How long to become a programmer? 06 Aug, 2003
Rogers Cadenhead reacts to Peter Norvig's rant, Teach Yourself Programming In Ten years. Peter takes exception to the rash of publications offering to teach people the latest programming language in 21 days / 24 hours / whatever. It's a fair point, but like Rogers I believe that someone can become a perfectly competent programmer in far less than a decade! Mind you, I'm mindful of the fact that I have only been seriously coding for around five years: I have stacks to learn.
There will always be "dabblers" — especially in the "easy" realms of Notes and VB — but similarly, a whole load of us out there are keen to learn our craft and become the best coders we can. Dave Thomas and Andy Hunt say it best with one of their tips entitled "Care About Your Craft":
Why spend your life developing software unless you care about doing it well?
It's one of the reasons I like the "for Dummies" series. It gives me a context on which to build, and it lets me know what it is that I don't know.

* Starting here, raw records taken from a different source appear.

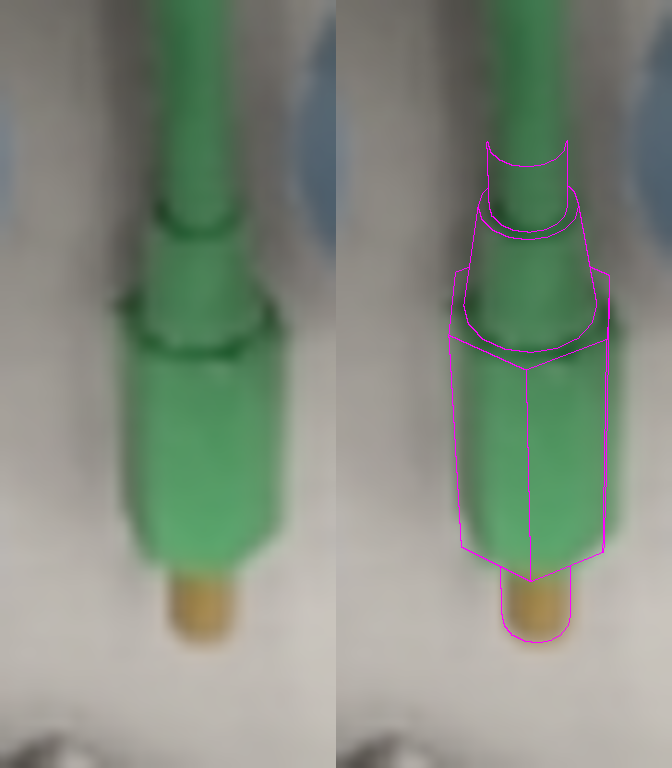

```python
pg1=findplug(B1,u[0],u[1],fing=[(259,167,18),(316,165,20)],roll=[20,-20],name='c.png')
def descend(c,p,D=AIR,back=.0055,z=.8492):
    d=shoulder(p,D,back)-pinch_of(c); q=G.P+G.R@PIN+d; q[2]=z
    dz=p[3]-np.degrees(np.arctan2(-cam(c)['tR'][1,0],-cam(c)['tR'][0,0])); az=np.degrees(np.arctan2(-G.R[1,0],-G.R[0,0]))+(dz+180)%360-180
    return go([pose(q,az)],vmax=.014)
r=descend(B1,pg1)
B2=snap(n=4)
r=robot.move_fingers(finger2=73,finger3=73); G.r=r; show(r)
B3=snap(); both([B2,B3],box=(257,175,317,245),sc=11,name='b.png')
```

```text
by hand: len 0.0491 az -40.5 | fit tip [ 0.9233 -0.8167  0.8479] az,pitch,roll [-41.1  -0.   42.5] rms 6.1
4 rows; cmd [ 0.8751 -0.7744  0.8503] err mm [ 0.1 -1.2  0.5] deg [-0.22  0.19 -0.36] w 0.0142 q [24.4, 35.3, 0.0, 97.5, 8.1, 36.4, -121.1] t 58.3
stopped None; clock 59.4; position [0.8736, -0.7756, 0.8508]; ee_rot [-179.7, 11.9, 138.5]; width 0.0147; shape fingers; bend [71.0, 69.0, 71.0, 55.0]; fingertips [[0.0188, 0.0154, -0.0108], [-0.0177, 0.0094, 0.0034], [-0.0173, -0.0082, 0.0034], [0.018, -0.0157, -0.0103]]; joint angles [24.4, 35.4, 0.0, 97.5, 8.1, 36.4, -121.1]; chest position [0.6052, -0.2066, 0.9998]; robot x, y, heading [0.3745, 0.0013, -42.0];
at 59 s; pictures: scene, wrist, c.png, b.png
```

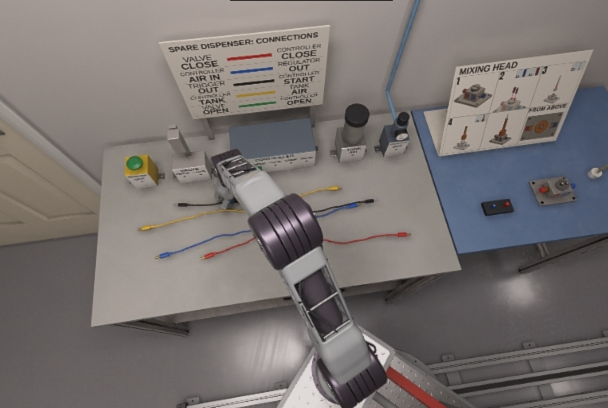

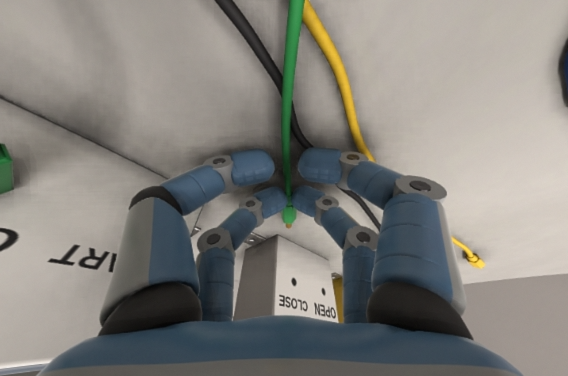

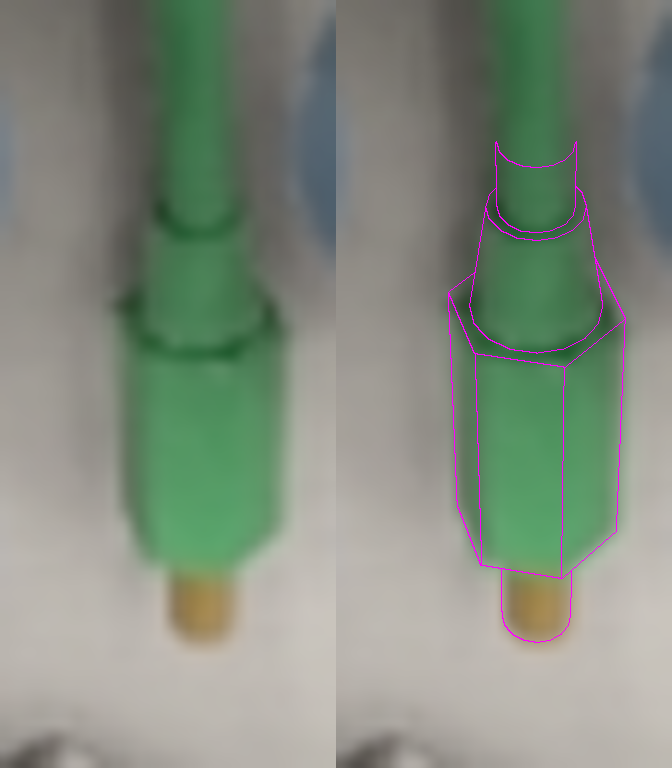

I would not trust a mission-critical app to someone who's sole experience was working through an Hours/Days book. I would put someone on the team who worked through that book and is spurred on to continual learning.Thomas Duff#
That's a repeating cycle, this is my 5th year of LotusScript coding and the stuff I did a year ago still offends my sensibilities. The most NB thing is to keep learning and striving to improve, and never to get arrogant. From that angle, someone with 10 years of coding has learned a lot of lessons a newbie hasn't, but after 10 years there are guys with 15 years of coding experience who'll still think you're an idiot.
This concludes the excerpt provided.